None of the above inventions and patents, taken either singly or in combination, is seen to describe the instant invention as claimed.
SUMMARY OF THE INVENTION
The present invention is a shoe/boot covering adapted to slip over a workman's shoes/boots to protect floors and carpets from dirt and deleterious materials carried in on the shoes/boots. There is a need for a shoe/boot cover which can be easily put on and worn when entering a clean floor, and just as easily removed after use. The non-skid material of the sole allows climbing up and down carpeted stairs, ladders, et cetera. The “Boot Cover” comes in a variety of sizes with an elasticized seam around the opening to secure a tight fit. This show/boot cover is made of sturdy and durable materials that can be cleaned and reused over and over again. Canvas, nylon, denim, cotton and the like shoe/boot body materials are based on a non-skid sole material of neoprene, rubber and the like materials attached by adhesive and/or stitching.

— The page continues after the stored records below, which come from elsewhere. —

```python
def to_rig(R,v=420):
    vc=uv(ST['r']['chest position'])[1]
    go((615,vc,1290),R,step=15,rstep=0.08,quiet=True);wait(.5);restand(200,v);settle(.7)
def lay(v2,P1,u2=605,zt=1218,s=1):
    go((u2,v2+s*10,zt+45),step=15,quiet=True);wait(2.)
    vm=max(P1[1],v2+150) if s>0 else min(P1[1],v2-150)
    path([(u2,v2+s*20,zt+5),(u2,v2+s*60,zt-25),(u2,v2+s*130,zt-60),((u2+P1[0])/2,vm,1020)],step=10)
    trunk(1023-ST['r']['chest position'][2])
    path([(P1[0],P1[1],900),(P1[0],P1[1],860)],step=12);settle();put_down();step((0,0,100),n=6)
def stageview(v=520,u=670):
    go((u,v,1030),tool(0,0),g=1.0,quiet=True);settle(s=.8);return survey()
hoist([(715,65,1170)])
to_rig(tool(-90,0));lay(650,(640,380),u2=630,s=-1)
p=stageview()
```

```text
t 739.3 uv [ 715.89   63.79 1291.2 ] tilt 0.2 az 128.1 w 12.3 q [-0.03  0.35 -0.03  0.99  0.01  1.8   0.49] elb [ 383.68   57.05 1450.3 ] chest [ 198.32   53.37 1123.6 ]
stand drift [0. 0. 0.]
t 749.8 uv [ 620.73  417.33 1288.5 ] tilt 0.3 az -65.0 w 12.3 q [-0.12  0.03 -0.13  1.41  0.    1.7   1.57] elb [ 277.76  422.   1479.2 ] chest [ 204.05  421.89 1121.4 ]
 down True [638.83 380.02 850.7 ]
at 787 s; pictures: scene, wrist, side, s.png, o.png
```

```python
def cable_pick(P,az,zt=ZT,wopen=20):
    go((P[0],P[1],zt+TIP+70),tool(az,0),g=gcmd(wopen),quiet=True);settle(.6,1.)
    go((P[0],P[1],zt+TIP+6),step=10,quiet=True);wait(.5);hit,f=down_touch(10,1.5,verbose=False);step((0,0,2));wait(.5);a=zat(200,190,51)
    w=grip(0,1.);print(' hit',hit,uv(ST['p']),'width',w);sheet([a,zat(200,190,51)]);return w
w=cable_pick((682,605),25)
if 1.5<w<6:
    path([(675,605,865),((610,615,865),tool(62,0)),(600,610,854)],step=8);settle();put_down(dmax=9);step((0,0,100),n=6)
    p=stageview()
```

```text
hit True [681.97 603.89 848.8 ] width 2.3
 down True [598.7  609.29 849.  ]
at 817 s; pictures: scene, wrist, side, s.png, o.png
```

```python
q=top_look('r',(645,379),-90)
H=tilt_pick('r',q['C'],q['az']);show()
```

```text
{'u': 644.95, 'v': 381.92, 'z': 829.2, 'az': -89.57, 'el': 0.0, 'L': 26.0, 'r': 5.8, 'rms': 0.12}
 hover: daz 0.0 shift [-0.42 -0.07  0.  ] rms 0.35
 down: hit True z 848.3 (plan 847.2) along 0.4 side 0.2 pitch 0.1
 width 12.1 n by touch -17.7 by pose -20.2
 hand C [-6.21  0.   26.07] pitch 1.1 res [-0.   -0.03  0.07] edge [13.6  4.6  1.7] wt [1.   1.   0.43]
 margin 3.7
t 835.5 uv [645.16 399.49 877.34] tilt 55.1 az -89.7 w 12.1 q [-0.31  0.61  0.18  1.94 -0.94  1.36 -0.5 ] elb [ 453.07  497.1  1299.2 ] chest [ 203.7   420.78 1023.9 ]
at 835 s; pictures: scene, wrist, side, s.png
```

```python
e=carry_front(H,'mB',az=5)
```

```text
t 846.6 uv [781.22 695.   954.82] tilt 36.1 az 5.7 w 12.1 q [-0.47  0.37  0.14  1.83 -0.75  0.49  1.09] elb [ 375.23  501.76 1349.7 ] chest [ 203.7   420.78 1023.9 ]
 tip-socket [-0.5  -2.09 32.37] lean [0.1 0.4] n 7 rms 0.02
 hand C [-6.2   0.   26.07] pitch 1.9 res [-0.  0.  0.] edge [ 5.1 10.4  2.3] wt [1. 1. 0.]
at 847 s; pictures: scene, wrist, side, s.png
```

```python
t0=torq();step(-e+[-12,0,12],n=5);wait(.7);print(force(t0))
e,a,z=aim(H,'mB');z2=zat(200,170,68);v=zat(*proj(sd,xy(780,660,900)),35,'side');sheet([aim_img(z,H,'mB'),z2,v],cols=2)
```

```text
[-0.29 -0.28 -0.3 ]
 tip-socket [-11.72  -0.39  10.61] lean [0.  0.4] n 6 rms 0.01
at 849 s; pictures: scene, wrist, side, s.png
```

Accordingly, it is a principal object of the invention to provide a shoe/boot cover.
It is another object of the invention to provide a shoe/boot cover made of canvas, nylon, denim, cotton, and the like materials.
It is a further object of the invention to provide a shoe/boot cover having an opening with an elasticized seam.
Still another object of the invention is to provide a shoe/boot cover having a neoprene or rubber sole attached to the cover body by adhesive and/or stitching.
It is an object of the invention to provide improved elements and arrangements thereof in an apparatus for the purposes described which is inexpensive, dependable and fully effective in accomplishing its intended purposes.
These and other objects of the present invention will become readily apparent upon further review of the following specification and drawings.